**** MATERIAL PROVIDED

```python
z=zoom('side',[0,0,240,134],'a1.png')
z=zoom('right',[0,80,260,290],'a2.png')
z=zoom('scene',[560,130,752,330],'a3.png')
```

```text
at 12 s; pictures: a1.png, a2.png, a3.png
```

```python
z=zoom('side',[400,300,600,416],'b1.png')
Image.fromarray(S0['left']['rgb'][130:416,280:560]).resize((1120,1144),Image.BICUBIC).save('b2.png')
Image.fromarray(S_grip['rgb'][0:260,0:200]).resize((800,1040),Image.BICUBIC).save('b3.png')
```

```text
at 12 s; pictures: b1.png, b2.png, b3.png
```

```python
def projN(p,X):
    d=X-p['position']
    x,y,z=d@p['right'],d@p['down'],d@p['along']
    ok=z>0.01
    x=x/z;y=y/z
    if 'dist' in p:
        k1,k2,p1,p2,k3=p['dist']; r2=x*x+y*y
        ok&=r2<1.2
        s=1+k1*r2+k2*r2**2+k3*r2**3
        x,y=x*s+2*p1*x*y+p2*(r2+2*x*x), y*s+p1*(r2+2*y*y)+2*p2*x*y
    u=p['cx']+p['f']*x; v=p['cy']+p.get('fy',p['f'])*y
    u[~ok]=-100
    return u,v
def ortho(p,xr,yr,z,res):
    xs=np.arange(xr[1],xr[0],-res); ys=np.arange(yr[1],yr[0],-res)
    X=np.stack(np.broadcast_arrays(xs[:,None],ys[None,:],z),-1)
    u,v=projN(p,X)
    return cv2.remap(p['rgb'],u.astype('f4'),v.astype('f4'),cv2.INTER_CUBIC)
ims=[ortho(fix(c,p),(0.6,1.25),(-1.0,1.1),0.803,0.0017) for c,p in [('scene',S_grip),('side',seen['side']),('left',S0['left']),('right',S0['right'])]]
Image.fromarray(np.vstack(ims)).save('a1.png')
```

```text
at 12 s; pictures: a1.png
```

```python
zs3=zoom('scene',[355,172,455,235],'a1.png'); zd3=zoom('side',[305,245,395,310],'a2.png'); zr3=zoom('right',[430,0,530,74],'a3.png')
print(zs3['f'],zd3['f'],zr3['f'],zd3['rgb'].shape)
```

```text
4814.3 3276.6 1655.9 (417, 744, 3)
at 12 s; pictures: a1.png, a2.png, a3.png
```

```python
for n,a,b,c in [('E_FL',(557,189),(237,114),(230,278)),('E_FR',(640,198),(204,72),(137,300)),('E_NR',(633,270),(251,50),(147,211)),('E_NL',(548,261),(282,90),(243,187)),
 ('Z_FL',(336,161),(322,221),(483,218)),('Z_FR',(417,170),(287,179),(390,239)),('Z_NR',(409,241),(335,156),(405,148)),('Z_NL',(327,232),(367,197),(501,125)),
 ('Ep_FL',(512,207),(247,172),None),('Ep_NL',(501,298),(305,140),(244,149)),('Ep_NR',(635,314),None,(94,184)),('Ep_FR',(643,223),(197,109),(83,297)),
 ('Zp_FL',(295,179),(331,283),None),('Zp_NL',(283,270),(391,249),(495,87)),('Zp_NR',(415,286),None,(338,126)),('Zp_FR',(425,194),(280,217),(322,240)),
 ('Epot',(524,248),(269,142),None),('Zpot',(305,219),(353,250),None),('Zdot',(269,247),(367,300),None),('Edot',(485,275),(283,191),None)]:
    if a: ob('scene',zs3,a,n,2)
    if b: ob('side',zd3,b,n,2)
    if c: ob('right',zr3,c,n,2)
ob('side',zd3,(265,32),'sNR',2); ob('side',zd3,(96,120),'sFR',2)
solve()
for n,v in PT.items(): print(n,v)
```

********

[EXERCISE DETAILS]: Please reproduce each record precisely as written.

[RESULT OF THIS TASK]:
```python
z=zoom('side',[0,0,240,134],'a1.png')
z=zoom('right',[0,80,260,290],'a2.png')
z=zoom('scene',[560,130,752,330],'a3.png')
```

```text
at 12 s; pictures: a1.png, a2.png, a3.png
```

```python
z=zoom('side',[400,300,600,416],'b1.png')
Image.fromarray(S0['left']['rgb'][130:416,280:560]).resize((1120,1144),Image.BICUBIC).save('b2.png')
Image.fromarray(S_grip['rgb'][0:260,0:200]).resize((800,1040),Image.BICUBIC).save('b3.png')
```

```text
at 12 s; pictures: b1.png, b2.png, b3.png
```

```python
def projN(p,X):
    d=X-p['position']
    x,y,z=d@p['right'],d@p['down'],d@p['along']
    ok=z>0.01
    x=x/z;y=y/z
    if 'dist' in p:
        k1,k2,p1,p2,k3=p['dist']; r2=x*x+y*y
        ok&=r2<1.2
        s=1+k1*r2+k2*r2**2+k3*r2**3
        x,y=x*s+2*p1*x*y+p2*(r2+2*x*x), y*s+p1*(r2+2*y*y)+2*p2*x*y
    u=p['cx']+p['f']*x; v=p['cy']+p.get('fy',p['f'])*y
    u[~ok]=-100
    return u,v
def ortho(p,xr,yr,z,res):
    xs=np.arange(xr[1],xr[0],-res); ys=np.arange(yr[1],yr[0],-res)
    X=np.stack(np.broadcast_arrays(xs[:,None],ys[None,:],z),-1)
    u,v=projN(p,X)
    return cv2.remap(p['rgb'],u.astype('f4'),v.astype('f4'),cv2.INTER_CUBIC)
ims=[ortho(fix(c,p),(0.6,1.25),(-1.0,1.1),0.803,0.0017) for c,p in [('scene',S_grip),('side',seen['side']),('left',S0['left']),('right',S0['right'])]]
Image.fromarray(np.vstack(ims)).save('a1.png')
```

```text
at 12 s; pictures: a1.png
```

```python
zs3=zoom('scene',[355,172,455,235],'a1.png'); zd3=zoom('side',[305,245,395,310],'a2.png'); zr3=zoom('right',[430,0,530,74],'a3.png')
print(zs3['f'],zd3['f'],zr3['f'],zd3['rgb'].shape)
```

```text
4814.3 3276.6 1655.9 (417, 744, 3)
at 12 s; pictures: a1.png, a2.png, a3.png
```

```python
for n,a,b,c in [('E_FL',(557,189),(237,114),(230,278)),('E_FR',(640,198),(204,72),(137,300)),('E_NR',(633,270),(251,50),(147,211)),('E_NL',(548,261),(282,90),(243,187)),
 ('Z_FL',(336,161),(322,221),(483,218)),('Z_FR',(417,170),(287,179),(390,239)),('Z_NR',(409,241),(335,156),(405,148)),('Z_NL',(327,232),(367,197),(501,125)),
 ('Ep_FL',(512,207),(247,172),None),('Ep_NL',(501,298),(305,140),(244,149)),('Ep_NR',(635,314),None,(94,184)),('Ep_FR',(643,223),(197,109),(83,297)),
 ('Zp_FL',(295,179),(331,283),None),('Zp_NL',(283,270),(391,249),(495,87)),('Zp_NR',(415,286),None,(338,126)),('Zp_FR',(425,194),(280,217),(322,240)),
 ('Epot',(524,248),(269,142),None),('Zpot',(305,219),(353,250),None),('Zdot',(269,247),(367,300),None),('Edot',(485,275),(283,191),None)]:
    if a: ob('scene',zs3,a,n,2)
    if b: ob('side',zd3,b,n,2)
    if c: ob('right',zr3,c,n,2)
ob('side',zd3,(265,32),'sNR',2); ob('side',zd3,(96,120),'sFR',2)
solve()
for n,v in PT.items(): print(n,v)
```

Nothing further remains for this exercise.